Upon passage of SB 2273, Governor Rauner called the bill “troubling,” indicating his support of the state’s use of Crosscheck and suggesting he prefers to ignore the system’s security vulnerabilities. At least eight other states have abandoned the voluntary Crosscheck program, citing these security gaps, a blatant lack of accuracy, and the amount of human resources required to parse through bad data. Illinois participation in ERIC fulfills the objective to maintain accurate voter rolls, with modern security protocols and a higher degree of accuracy.
“I’m hopeful that our Governor now sees the risks of exposing our voter data in a new light and will sign SB 2273,” said Steve Held, one of the leaders of the Indivisible Chicago team fighting for data privacy protections and voter rights. “As we learn more about the scope of the 2016 hacks, it’s time to put partisanship aside and take election security and data privacy seriously. Illinois has already been the largest victim of state election hacks; it would be reckless to continue along the same path by sharing our data with those who have proven they are unable to secure it.”

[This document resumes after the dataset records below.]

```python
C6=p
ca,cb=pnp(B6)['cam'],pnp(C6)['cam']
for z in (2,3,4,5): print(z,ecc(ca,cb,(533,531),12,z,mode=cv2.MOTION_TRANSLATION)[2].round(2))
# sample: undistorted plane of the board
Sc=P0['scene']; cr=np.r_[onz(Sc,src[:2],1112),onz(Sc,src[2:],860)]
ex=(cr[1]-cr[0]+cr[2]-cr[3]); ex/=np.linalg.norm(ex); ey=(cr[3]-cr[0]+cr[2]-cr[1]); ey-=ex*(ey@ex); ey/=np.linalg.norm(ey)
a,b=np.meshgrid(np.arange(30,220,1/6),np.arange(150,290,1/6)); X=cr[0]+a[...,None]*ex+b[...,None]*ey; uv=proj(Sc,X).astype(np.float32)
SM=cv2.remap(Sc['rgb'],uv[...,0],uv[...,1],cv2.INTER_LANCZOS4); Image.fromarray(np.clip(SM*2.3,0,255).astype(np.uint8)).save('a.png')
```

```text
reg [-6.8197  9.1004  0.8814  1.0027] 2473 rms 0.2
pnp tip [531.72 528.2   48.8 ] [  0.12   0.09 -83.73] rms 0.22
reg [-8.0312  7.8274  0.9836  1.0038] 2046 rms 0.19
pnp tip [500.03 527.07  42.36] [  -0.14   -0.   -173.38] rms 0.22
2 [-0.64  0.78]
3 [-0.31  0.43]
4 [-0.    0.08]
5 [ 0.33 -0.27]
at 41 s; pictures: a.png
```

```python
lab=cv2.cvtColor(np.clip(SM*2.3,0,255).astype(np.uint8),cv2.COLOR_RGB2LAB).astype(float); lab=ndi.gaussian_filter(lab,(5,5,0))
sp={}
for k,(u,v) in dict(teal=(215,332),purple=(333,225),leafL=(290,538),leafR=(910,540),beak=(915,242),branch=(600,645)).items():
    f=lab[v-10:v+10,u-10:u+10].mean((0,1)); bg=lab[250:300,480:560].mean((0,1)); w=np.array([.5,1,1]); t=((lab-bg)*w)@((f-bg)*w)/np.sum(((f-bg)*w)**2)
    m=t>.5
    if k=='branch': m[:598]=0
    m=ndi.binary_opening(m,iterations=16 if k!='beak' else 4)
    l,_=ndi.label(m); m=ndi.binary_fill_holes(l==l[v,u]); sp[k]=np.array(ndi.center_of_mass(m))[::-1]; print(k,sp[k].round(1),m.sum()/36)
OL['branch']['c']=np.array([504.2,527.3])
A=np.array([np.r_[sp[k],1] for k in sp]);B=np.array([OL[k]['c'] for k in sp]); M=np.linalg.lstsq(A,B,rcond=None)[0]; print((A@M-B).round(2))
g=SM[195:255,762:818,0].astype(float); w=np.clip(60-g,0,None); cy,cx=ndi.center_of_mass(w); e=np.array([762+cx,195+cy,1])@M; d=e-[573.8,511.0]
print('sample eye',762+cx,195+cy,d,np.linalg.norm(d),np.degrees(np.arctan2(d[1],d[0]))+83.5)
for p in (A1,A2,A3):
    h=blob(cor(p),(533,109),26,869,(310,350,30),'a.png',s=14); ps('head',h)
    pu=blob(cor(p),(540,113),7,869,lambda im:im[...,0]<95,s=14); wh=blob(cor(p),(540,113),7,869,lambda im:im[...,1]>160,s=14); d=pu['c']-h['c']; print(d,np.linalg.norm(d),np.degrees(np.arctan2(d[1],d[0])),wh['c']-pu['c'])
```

The Sun-Times Editorial Board recently urged Governor Rauner to sign SB 2273 citing, “The system’s data, not always rigorously accurate, has been cited by the administration to make specious claims of voter fraud, justifying anti-democratic limits on voter registration.”
Crosscheck is ostensibly used by election officials as an additional source to maintain voter rolls; however, it has been plagued by a series of security vulnerabilities which has resulted in the suspension of the program while the Department of Homeland Security conducts a security audit following the release of voters’ private information. Crosscheck is managed by Kansas Secretary of State Kris Kobach, who was chosen by President Trump as the vice chairman and spokesperson for his failed commission on voter fraud, and last spring was held in contempt by a federal judge for failing to notify thousands of Kansans in 2016 that they were registered to vote.
In recent months other states have quit the Crosscheck program. They’re responding to increasing evidence that Crosscheck leaves voters vulnerable to identity theft through the insecure handling of sensitive data. In just this past month:
- Both Massachusetts and Kentucky have announced that they are abandoning the Crosscheck program.
- Last month a federal judge blocked Indiana’s use of Crosscheck to purge voters.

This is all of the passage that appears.